With all of the flea powder products follow package directions carefully.
They are drying agents, and therefore irritate nasal passages and
lungs if inhaled directly. Avoid vigorous shaking of the container
while spreading it onto the floor so you don’t create clouds of
dust.
A professional
exterminator can be called in for yard control with various insecticides.

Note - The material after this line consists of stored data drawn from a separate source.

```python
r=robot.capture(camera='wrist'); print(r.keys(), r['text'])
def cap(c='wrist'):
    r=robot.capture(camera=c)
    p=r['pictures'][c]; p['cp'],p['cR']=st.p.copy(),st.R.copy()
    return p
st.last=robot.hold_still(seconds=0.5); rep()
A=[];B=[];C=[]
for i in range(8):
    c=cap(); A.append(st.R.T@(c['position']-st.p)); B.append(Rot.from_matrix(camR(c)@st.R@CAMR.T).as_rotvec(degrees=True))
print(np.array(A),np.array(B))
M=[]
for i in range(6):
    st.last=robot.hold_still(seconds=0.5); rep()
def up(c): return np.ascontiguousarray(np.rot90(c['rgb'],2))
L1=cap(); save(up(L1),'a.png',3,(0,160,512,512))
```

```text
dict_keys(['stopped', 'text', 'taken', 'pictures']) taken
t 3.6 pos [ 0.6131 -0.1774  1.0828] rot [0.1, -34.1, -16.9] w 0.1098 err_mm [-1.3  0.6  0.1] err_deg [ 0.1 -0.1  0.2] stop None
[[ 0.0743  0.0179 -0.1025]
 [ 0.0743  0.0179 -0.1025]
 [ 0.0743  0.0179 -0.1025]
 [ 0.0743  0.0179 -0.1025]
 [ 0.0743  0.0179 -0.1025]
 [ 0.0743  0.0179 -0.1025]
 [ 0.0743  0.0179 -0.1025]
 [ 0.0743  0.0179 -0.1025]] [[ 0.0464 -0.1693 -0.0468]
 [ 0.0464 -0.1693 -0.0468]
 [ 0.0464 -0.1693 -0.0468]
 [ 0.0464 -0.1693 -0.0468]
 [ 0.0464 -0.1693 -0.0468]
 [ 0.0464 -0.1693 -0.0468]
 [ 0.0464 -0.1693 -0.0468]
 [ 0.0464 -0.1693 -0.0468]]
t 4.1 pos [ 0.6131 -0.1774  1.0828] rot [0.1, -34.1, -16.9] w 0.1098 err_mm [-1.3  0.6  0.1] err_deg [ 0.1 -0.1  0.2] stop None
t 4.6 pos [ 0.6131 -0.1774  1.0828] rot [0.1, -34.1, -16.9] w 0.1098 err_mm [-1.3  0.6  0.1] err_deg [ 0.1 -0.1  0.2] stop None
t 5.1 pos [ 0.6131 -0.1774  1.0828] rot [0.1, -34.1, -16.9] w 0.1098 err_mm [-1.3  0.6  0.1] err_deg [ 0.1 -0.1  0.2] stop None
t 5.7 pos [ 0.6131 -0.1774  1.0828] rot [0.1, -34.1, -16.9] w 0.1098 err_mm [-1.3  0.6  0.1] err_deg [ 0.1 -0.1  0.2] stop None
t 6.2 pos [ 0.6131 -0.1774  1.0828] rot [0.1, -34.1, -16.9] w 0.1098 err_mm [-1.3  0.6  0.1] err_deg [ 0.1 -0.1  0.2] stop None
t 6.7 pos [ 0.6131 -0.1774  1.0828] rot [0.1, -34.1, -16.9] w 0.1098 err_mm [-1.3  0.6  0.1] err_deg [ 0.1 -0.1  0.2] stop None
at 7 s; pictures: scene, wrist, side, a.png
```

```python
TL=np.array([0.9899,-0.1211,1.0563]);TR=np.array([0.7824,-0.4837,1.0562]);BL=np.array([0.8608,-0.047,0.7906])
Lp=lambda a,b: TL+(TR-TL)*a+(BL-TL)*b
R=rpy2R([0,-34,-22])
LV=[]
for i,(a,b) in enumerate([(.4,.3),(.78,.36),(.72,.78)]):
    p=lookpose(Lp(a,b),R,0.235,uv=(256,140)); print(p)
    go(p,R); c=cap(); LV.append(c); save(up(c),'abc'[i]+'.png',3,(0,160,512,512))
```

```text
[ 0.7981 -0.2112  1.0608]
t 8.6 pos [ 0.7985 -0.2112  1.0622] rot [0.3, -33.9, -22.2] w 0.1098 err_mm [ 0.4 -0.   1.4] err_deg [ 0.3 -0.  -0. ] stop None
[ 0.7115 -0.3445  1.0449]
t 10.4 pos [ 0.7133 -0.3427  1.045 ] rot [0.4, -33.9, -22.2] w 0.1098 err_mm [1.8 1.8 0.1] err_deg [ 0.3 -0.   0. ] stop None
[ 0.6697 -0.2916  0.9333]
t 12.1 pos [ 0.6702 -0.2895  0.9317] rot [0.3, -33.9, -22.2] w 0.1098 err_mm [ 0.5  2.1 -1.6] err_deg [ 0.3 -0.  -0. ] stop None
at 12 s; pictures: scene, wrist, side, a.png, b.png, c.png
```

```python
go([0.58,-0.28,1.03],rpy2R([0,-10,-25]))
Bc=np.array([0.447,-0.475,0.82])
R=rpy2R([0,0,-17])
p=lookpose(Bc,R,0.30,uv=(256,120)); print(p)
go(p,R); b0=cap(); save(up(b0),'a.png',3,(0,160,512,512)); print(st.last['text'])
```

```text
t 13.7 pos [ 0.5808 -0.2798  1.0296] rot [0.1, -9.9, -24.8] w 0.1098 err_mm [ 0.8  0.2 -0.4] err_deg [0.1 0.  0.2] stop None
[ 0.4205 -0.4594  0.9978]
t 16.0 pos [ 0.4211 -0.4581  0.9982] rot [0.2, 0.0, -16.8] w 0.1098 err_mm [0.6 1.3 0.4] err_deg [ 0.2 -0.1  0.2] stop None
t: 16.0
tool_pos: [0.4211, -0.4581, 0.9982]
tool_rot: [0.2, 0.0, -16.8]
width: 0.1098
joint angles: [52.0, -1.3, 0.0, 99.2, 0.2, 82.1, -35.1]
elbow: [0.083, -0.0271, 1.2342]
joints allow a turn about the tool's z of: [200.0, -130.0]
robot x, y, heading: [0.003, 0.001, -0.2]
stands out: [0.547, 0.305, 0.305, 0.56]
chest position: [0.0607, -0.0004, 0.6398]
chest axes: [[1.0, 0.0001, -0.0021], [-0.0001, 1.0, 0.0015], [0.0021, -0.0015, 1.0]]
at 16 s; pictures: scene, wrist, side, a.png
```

Or you may use these insecticides yourself. Be sure that any insecticide
used has a 30-day residual. Some of the newest products which contain
the growth regulator fenoxycarb are labeled for use only once or
twice a year.
Fleas
love grass, which is where most dogs pick them up from in the first
place! There are outdoor flea remedies that can be applied to grass
by sprinkling the powder or with a hose sprayer for yards and gardens.
Beneficial
nematodes that are flea parasites are another way to control fleas
in the yard. They are tiny little bugs that prey on both adult fleas
and larvae. They can be applied with a hose sprayer on a yard, or
with a watering can on a garden.
Flea
Traps is a safe and simple permanent appliance that uses heat and
light to draw fleas from up to 25 feet away. Fleas are attracted
to the trap and fall right through the grid and meet a sticky death
on the replaceable capture pad. Adult fleas are killed by the thousands
on the replaceable capture pad. Works year round without poisons,
expensive pills, or visits to the vet. Capture pads last for 3 months
or until filled with up to 10,000 fleas.
Other
flea traps are electric and work by emitting gentle heat which attracts
fleas and traps them on sticky paper.
Many
dog owners swear by garlic and brewer’s yeast to keep fleas away,
or plant herbs such as pennyroyal, southernwood, or wormwood around
dog kennels and near doorways, use herbal flea collars, brush lavender
or eucalyptus oil into the dog’s coat once a week, or sprinkle dried
leaves of lavender, rosemary, sage, or eucalyptus in the dog’s bed
to keep fleas away – but no evidence exists to prove these plant
products are valuable preventives.
Unfortunately,
complete flea control is not always possible for dogs that live
outdoors in warm and humid climates, because new populations of
fleas can hatch out every two to three weeks.